翼ある者の庇護者
翌日の午後。キラの熱は完全に下がって体調も安定したため、今後キラの翼の治療を進めていく上での診察をディーが行うこととなった。
…………なの、だが……。
「ほら、力を抜いて。リラックスだ、リラックス」
ディーが苦笑しながらそう言っているが、キラはどうしても体に力が入ってガチガチになってしまう。……何故なら、診察のために上半身が裸の状態でうつ伏せで寝ているからだ。

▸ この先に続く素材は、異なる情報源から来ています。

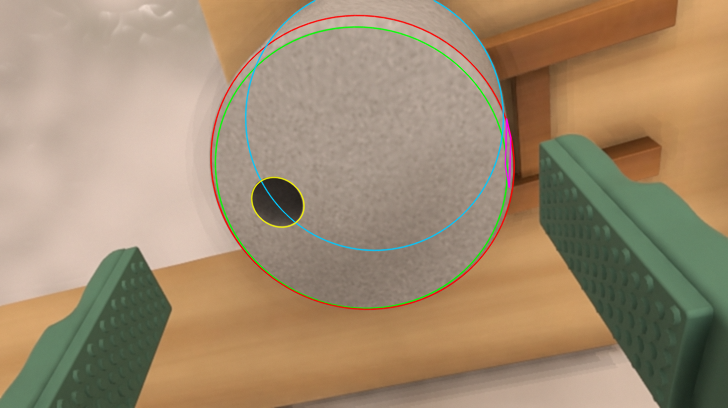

一応タオルケットが掛けているので丸見えではないが、それでも無防備に背中を向けているだなんて緊張せずにはいられない。
「き、緊張しない方が無理なんだけれど……っ」
呂律までガチガチになっているキラに、ディーはクスッと笑っている。
「安心しろ、ただの診察だ。ほら、深呼吸して楽にしてくれ」
ディーは頼もしくそう言う。――が。
「本心は今すぐにお前を抱きたいんだけれどな。俺に組み敷かれたお前のうるんだ瞳を上から見つめたい」
「っ、怖いこと言わないでくれる?!」
これではとても落ち着ける状態ではない……。交際どころか恋愛経験すらないキラにはディーの言葉は刺激が強すぎる。
キラは緊張から逃れるために深呼吸を繰り返した。
「そんなに下心がだだ漏れじゃあ私は口説けないよ」
「ただの冗談だ。勝手に口走っただけで行動には移さない。実際に今日はこめかみへの口付けも我慢しているだろう? 大丈夫だ、大丈夫。俺の理性を信じろ」
ディーの声は自分に言い聞かせているようにも聞こえる。キラはそんなディーなどとても見ていられないから、顔をディーの反対側に向けた。顔が熱い……。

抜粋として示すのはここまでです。